Örneğin, ölüm cezası hiçbir yerde cinayet suçunu caydırmadı. 1989'da Senatör Edward Kennedy, Temsilciler Meclisi Adalet Komitesi önünde şunları söyledi:
"Bu ülkelerden (batı demokrasileri) hiçbirinde barış zamanı suçları için idam cezası yok, ancak hepsinde cinayet oranı Amerika Birleşik Devletleri'nin yarısından az." Benzer şekilde, 1976-1987 FBI istatistikleri şöyle diyor: " infazların gerçekleştiği on iki eyaletteki cinayet oranı, ölüm cezasının uygulanmadığı on üç eyaletteki cinayet oranının tam olarak iki katıdır.'
(kaynak: Güncel Konular Hakkında Bilgi Serisi: İdam Cezası, Zalim ve Olağandışı? Wylie:Information Plus, 1998.)
Yukarıda Amerika Birleşik Devletleri'nden örnekler verdim, çünkü kendi donanımlı sosyal gruplarımız, üzerinde A ABD etiketi bulunan herhangi bir şeyin doğruluğunu kabul etmeye daha yatkındır. Bu biraz üzücü çünkü bizim Fali Nariman'ımız, Shanti Bushan'ımız, yargıç Bhagwati ve diğerleri idam cezasının mantığına dair etkileyici eleştirilerde bulundular.

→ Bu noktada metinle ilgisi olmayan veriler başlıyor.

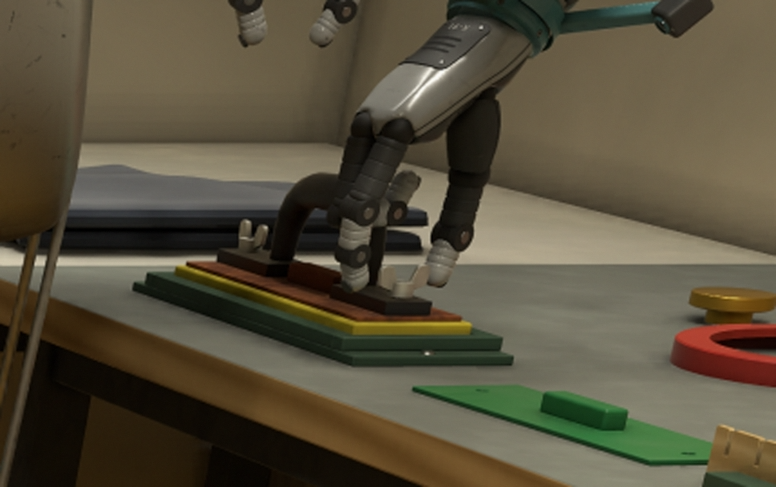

“En nadir” davalara ilişkin tedbir tartışma için kabul edilse bile Afzal Guroo davası bu şartı karşılıyor mu? İşte Shanti Bushan'ın söylediklerinden bir ipucu:
“Birinin gerçek faillerle gizli anlaşma yapması onun ölüm cezası alacağı anlamına gelmez. Komplocuların rolünün değerlendirilmesi gerekiyor. Godhra'nın ardından Gujarat'ta yüzlerce kişi öldürüldü. Bu, hepsine ölüm cezası verileceği anlamına mı geliyor?'
Örneğin Gandhi suikastı davasında tetiği çeken Nathuram Godse'nin idam cezası aldığını ancak komplonun yakından parçası olan kardeşinin idam cezası almadığını hatırlayalım. Afzal Guroo, 13 Aralık'taki fiili saldırının ne baş planlayıcısı ne de katılımcısıydı; Kanıtlanmış olsa bile, yine de suçlu olmasına rağmen sempatik, küçük çaplı bir kolaylaştırıcıydı. Duruşma sırasında hukuki temsilden faydalanmamış gibi göründüğünü hatırlayarak, ölüm cezasının davasının esasına uyup uymadığını sormak gerekir. Bu spekülasyon, herhangi bir suç için idam cezasını, insan varlığının varoluş nedeni açısından son derece saldırgan olarak gördüğümüz gerçeğinden bağımsızdır.
Bahsi gelmişken, diğer sıkıntılı soruyu, insan hatasını da unutmayalım. Michael Radelet, yüzyılın başından bu yana, "muhtemel bir ölüm cezasıyla karşı karşıya olan bir sanığın haksız yere mahkum edildiği" 343 davayı saydı. Bunlardan 137'si ölüm cezasına çarptırıldı ve 25'i fiilen idam edildi” (age). Kendi içlerinde Nariman ve Bhagwati, idam edilen Kehar Singh'in (İndira Gandhi cinayeti davası) aslında masum olabileceğine ikna edici bir şekilde işaret ettiler.
Hindistan hükümeti, Afzal Guroo'nun ailesinin sunduğu merhamet dilekçesi üzerinde düşünürken, tüm bunları akıllarında tutsa iyi olur. Hepsinden önemlisi, daha önce de belirtildiği gibi aynı davada SARGeelani'nin suçlu ilan edildiğini ve ölüm cezasına çarptırıldığını, ancak daha sonra tüm suçlardan aklandığını hatırlamaları gerekir. Amerika'ya dönecek olursak: Yakın zamanda 9 Eylül saldırganlarından biri olan Zachariah Mossaveih'e, çocukluğunun kendisini tamamen sorumlu kılmayacak kadar istismar edildiği gerekçesiyle ölüm cezası verilmediğini hatırlamak gerekir. Delilik yok, dikkat edin, sadece çocukluk istismarı. Bu, aksi takdirde birinci dereceden suçlu bulunduğu zamandı.
“Kolektif vicdan”a gelince, bu, Hindistan'ın farklı bölgelerinde ve nüfusun farklı kesimleri arasında tehlikeli ve farklı amaçlar doğrultusunda işleyebilir. Eğer siyaset söz konusu olacaksa, mutlaka konuya en geniş ve en verimli bakış açısının getirilmesi gerekir. Böyle bir gidişat, ileri görüşlü yöneticilerin tarihte defalarca yaptıklarıyla uyumsuz olmayacaktır.
E-posta: [e-posta korumalı]
ZNetwork yalnızca okuyucularının cömertliğiyle finanse edilmektedir.